Por Alicia Ferrera
Al acercarme al fregadero esta mañana, dispuesta para preparar el mate del desayuno, noté con estupor un pequeño desfase de orden físico: estaba un poco más lejos de lo habitual. Puse la pava en el fuego y obtuve la misma sensación de estirar el brazo un poco más que ayer.

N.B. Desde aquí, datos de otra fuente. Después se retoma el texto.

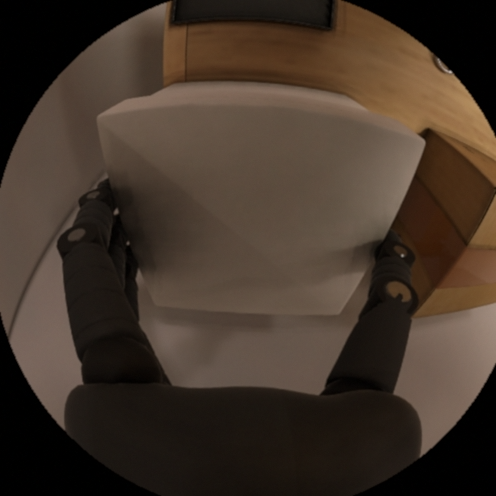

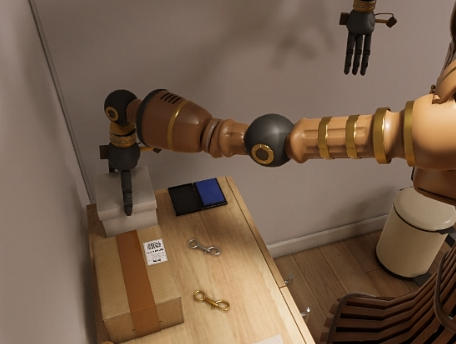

Uno está acostumbrado a los gestos mínimos del cuerpo y nota cualquier anomalía. En el baño, frente al espejo, constaté que este fenómeno no se circunscribía a la cocina. De modo que me acerqué hasta tocar el borde del lavabo con la pelvis. Indudablemente, me rozaba en la cadera, más abajo que de costumbre. Uno o dos centímetros son suficientes para la alarma. Pensé: No puedo haber crecido durante la noche. Y aun así, me medí con la cinta métrica, acostada en el suelo del salón. Efectivamente, uno con sesenta y tres seguía siendo mi altura, aunque estuviera en horizontal. ¿Un fallo del cerebro? Lo descarté en seguida. Si soy capaz de percibir este suceso con precisión es que mi cerebro funciona bien. Inclusodemasiadobien. De modo que resta una última alternativa, que me apresuro a compartir con amigos y geólogos: la tierra se está hundiendo. Ignoro aún las consecuencias de este fenómeno, pero es mejor prepararse por si el próximo abrazo nos lo tenemos que dar en Nueva Zelanda.